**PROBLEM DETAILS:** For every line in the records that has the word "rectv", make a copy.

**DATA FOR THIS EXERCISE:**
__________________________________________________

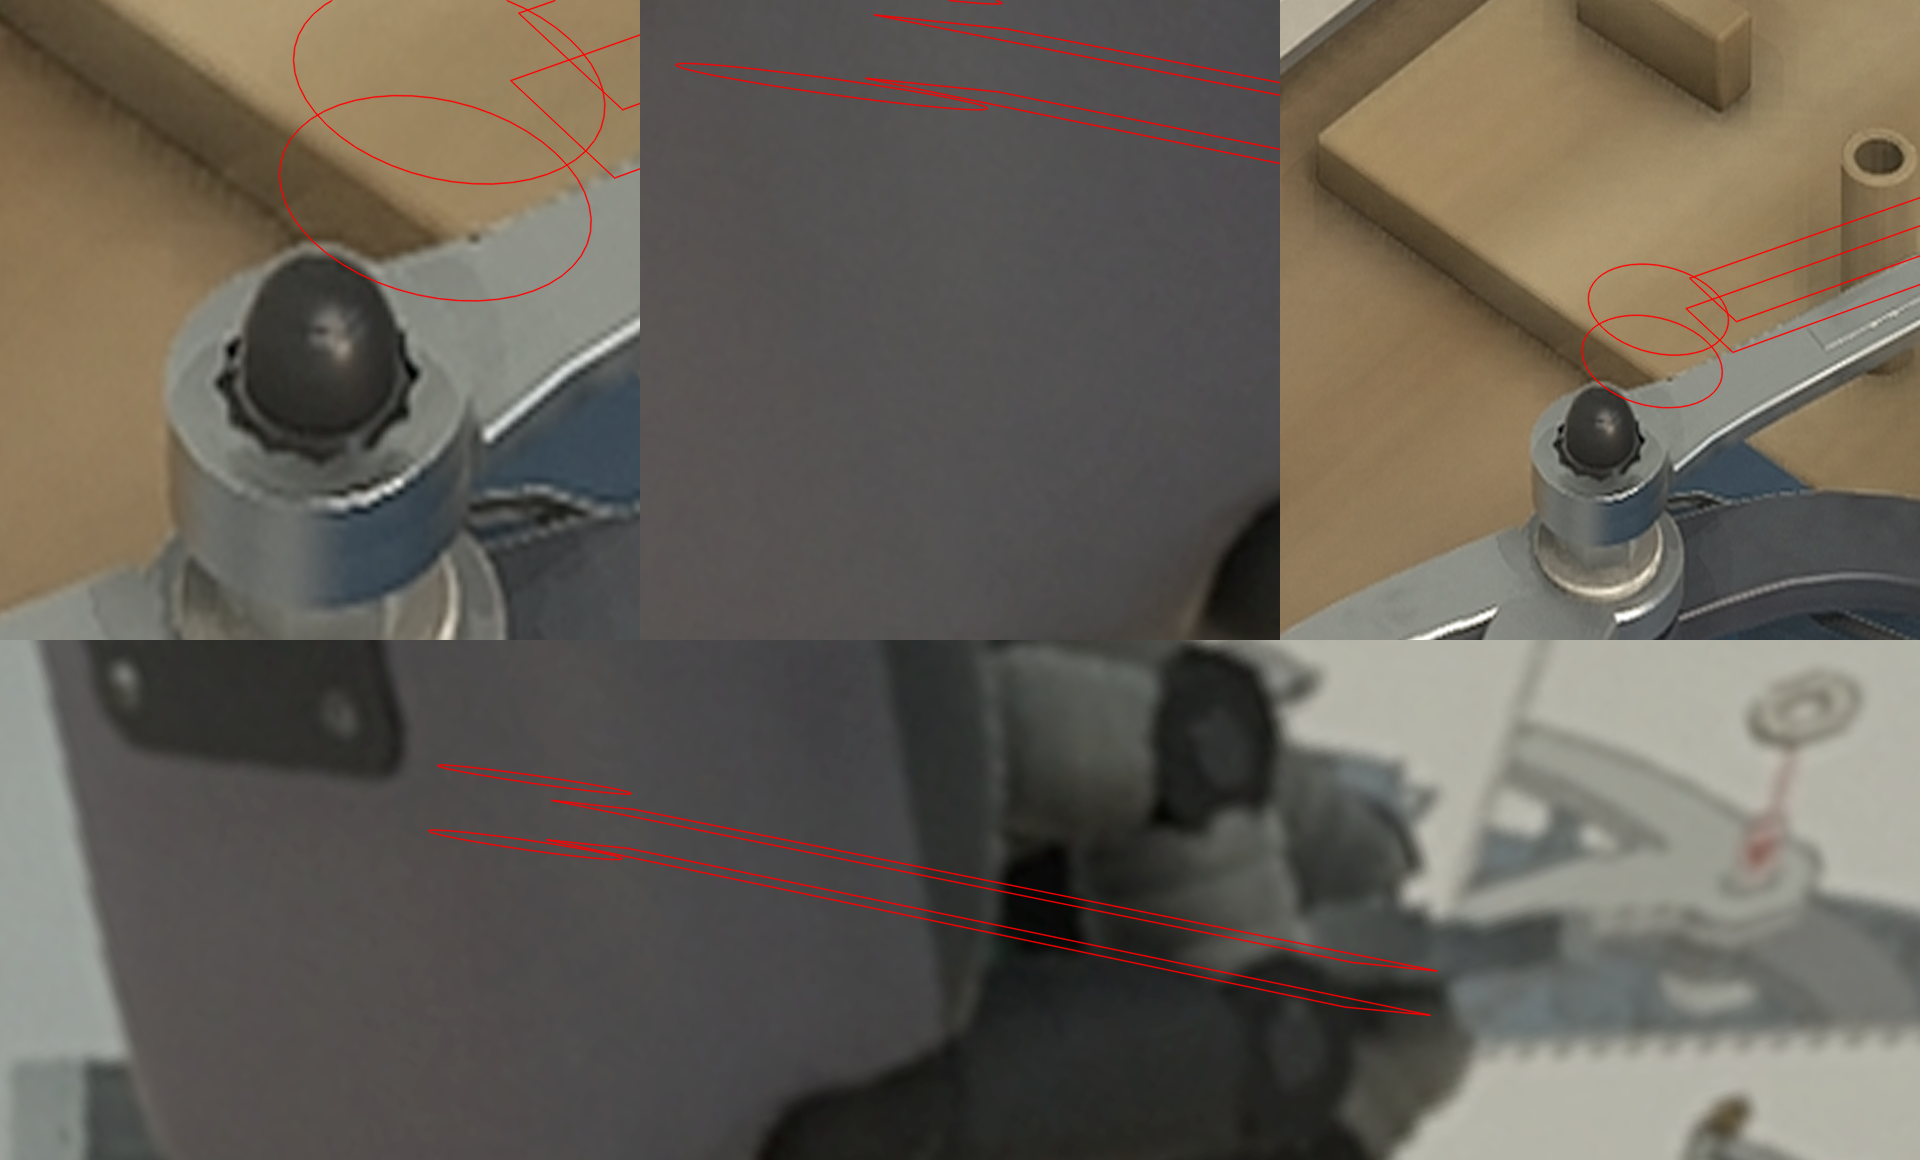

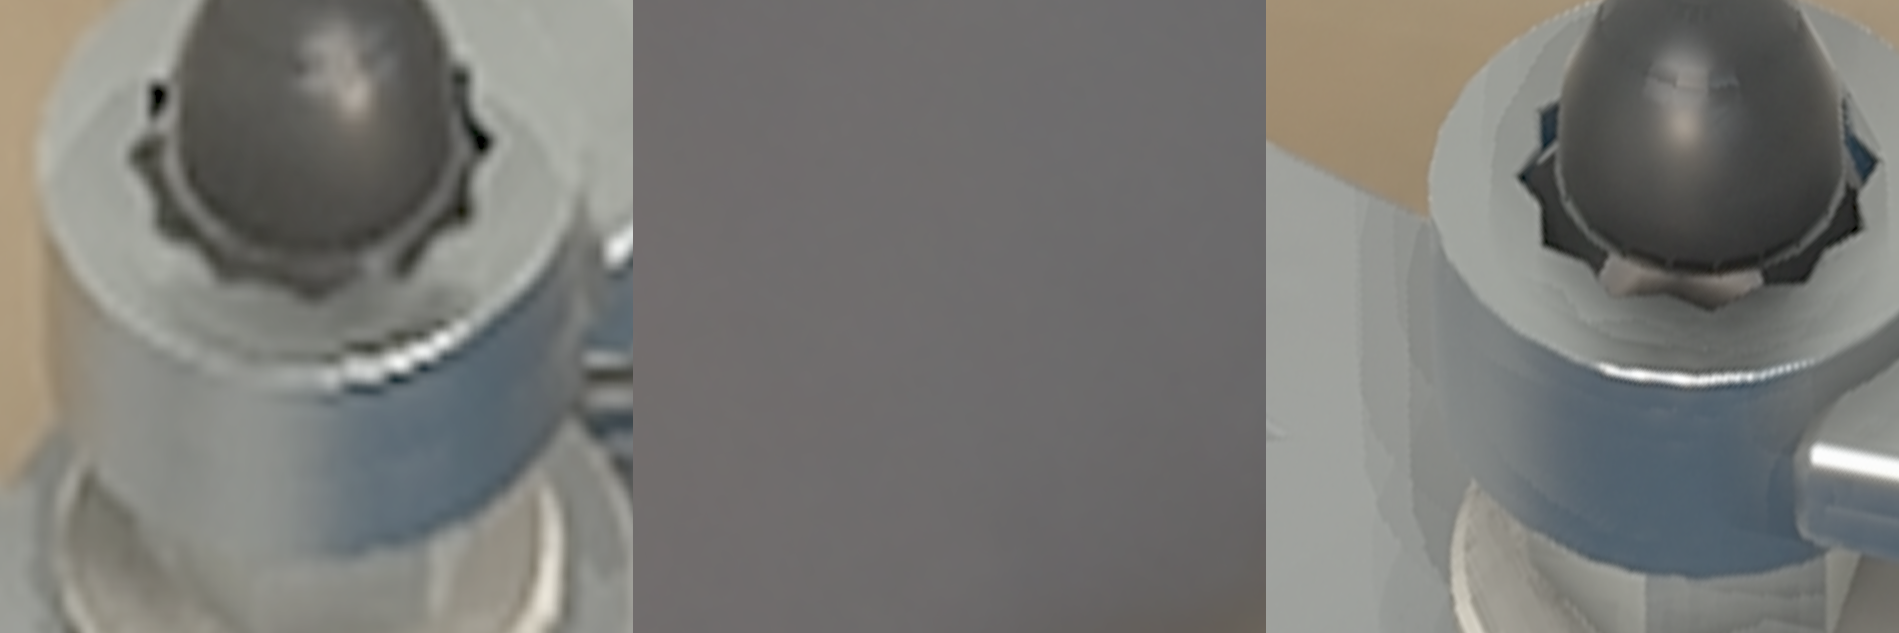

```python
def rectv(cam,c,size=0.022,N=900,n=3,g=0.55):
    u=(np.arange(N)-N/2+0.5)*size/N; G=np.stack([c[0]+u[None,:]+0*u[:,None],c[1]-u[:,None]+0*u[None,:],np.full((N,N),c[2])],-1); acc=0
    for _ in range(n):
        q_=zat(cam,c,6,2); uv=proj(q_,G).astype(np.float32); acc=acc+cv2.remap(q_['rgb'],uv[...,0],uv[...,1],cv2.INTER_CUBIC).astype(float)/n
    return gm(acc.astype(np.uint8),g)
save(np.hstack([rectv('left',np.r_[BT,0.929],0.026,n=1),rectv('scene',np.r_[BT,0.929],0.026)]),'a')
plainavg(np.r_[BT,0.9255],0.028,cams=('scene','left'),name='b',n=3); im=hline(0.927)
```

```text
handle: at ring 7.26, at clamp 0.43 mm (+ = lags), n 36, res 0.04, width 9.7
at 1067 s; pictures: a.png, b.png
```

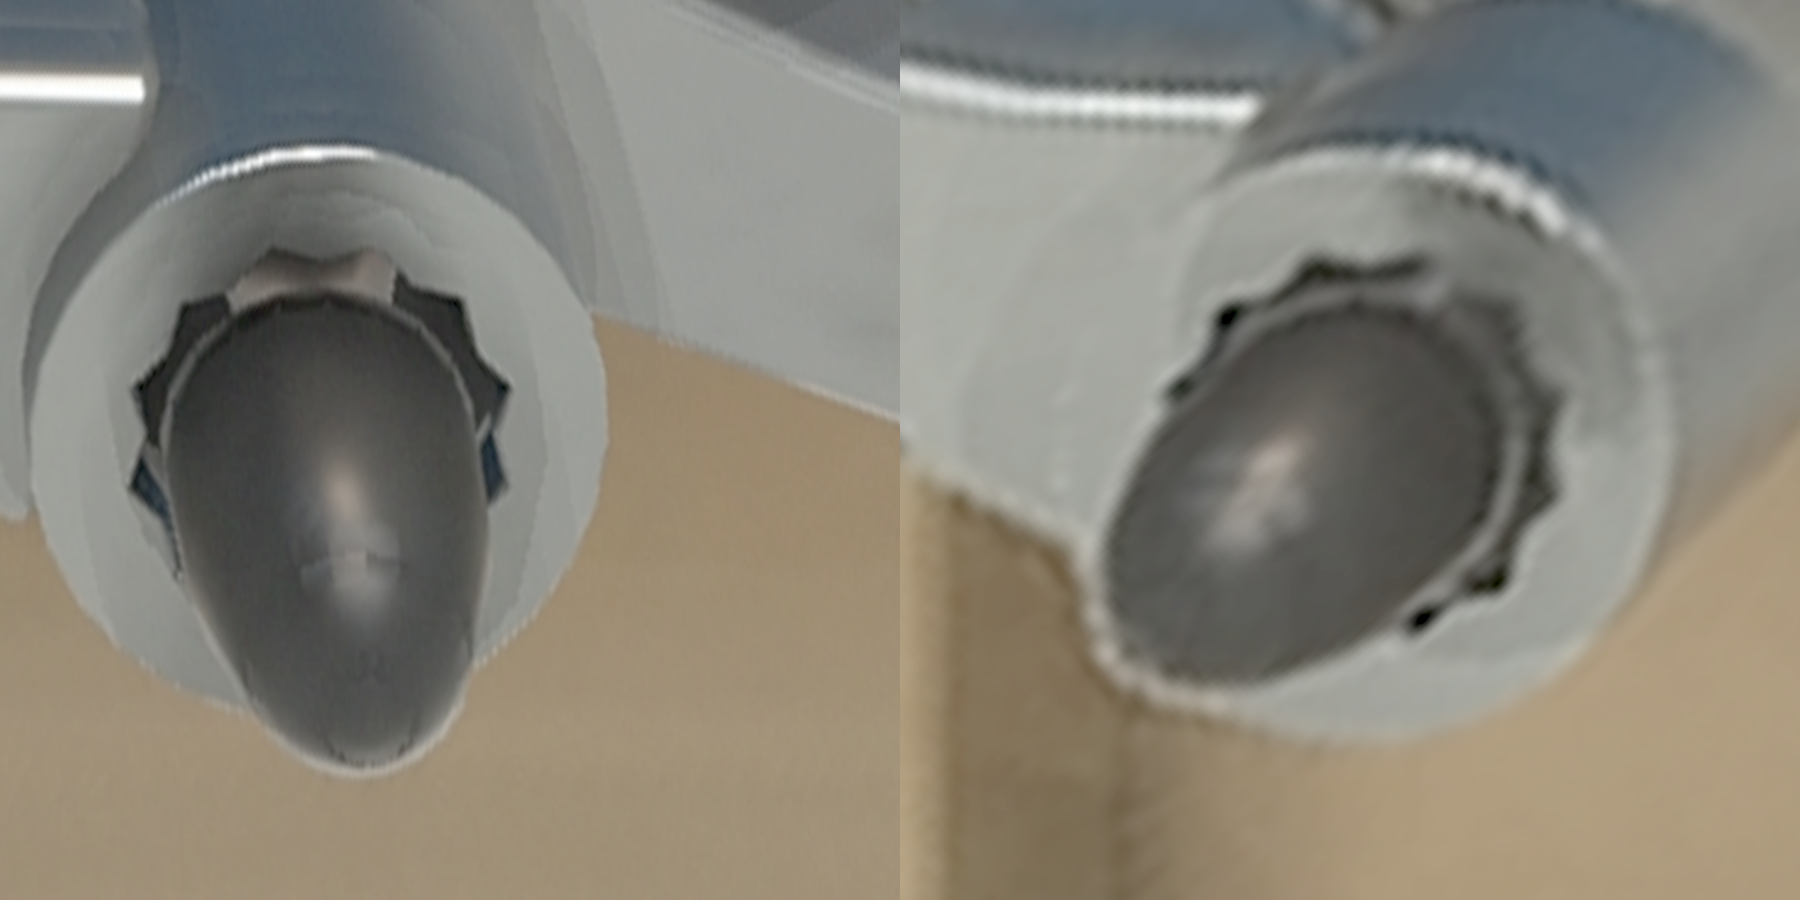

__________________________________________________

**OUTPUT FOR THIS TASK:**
def rectv(cam,c,size=0.022,N=900,n=3,g=0.55):
save(np.hstack([rectv('left',np.r_[BT,0.929],0.026,n=1),rectv('scene',np.r_[BT,0.929],0.026)]),'a')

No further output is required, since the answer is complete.